Key Experimental Results¶
Main Results¶
| Scene/Metric | LumiMotion | IRGS (Second Best) | Gain |
|---|---|---|---|
| Albedo LPIPS | Best | Second Best | -23% |
| Relighting LPIPS | Best | Second Best | -15% |
| Relighting PSNR | Best | Second Best | Significant |
Ablation Study¶
| Configuration | Relighting PSNR | Description |
|---|---|---|
| Full (Dynamic) | Best | Utilizes dynamic information |
| Static baseline | Poor | Shadows baked into albedo |
| w/o Separation | Lower | Dynamic Gaussians interfere with albedo |
Key Findings¶
- LumiMotion successfully removes shadows from albedo in dynamic scenes, whereas static methods bake shadows into the albedo.

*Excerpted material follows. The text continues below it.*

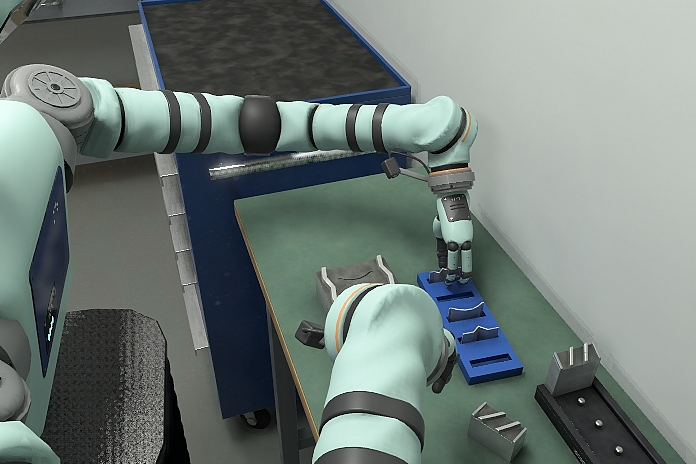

- On paired static/dynamic versions of the same scene, dynamic inverse rendering consistently outperforms static results.
- Binary Concrete separation is crucial for accurate albedo estimation.
Highlights & Insights¶
- Motion as Supervision: This observation is insightful—motion naturally provides samples of the same surface under different lighting, acting as "free" multi-illumination data.

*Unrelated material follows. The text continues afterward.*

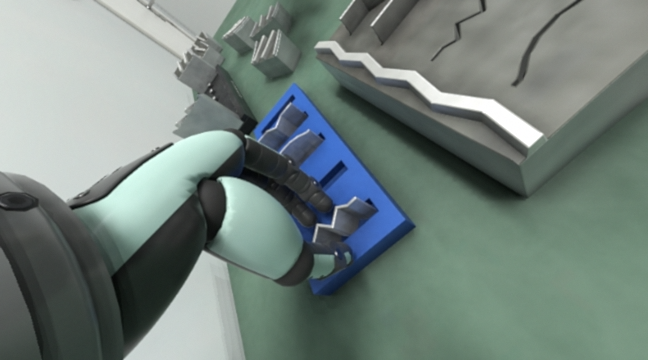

- Comparative Dataset Release: A new synthetic benchmark containing static/dynamic paired versions is introduced to systematically evaluate the impact of dynamics on inverse rendering.
Limitations & Future Work¶
- Assumes static environment lighting; not applicable to scenes with fluctuating light sources.
- Requires sufficient motion regions within the scene to provide supervision.
- Indirect lighting modeling remains simplified.
Related Work & Insights¶
- vs IRGS: IRGS only processes static scenes and has limited shadow removal capabilities.
- vs Relightable Neural Actor: Limited to human avatars and requires known lighting conditions.
Rating¶
- Novelty: ⭐⭐⭐⭐⭐ First to utilize scene dynamics to improve inverse rendering; profound observation.
- Experimental Thoroughness: ⭐⭐⭐⭐ Evaluated on synthetic and real data with static/dynamic comparisons.
- Writing Quality: ⭐⭐⭐⭐ Clear articulation of motivation.
- Value: ⭐⭐⭐⭐ Opens a new direction for dynamic inverse rendering.